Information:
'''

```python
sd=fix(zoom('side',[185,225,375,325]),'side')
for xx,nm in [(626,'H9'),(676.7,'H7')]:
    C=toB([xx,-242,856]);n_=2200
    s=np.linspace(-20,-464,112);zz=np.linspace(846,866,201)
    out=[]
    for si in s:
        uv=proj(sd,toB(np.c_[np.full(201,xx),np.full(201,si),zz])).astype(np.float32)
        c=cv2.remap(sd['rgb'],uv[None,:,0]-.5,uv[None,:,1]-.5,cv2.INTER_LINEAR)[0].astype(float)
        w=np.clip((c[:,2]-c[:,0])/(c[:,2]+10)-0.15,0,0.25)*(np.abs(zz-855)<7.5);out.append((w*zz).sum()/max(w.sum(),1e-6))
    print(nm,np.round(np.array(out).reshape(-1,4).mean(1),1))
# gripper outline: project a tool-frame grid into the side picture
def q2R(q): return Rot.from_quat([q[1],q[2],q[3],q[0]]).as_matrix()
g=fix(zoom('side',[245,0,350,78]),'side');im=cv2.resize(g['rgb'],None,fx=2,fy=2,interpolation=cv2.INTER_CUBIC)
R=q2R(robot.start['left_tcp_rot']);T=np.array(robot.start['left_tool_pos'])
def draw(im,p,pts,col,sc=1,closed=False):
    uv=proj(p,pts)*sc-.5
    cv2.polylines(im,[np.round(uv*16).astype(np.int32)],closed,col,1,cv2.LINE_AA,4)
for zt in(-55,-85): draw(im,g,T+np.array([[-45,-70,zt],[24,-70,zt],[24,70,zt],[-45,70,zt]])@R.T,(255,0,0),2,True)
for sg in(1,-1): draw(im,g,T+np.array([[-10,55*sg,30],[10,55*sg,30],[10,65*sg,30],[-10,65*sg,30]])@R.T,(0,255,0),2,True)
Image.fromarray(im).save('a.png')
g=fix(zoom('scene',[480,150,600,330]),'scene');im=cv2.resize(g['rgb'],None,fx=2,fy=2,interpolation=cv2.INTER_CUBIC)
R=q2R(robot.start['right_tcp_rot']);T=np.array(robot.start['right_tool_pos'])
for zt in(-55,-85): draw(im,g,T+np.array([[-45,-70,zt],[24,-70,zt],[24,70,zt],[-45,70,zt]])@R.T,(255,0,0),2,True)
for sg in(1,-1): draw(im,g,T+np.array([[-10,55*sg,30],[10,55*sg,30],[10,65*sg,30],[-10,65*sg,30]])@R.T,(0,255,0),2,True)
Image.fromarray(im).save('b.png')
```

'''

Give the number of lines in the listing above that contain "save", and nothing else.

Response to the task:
2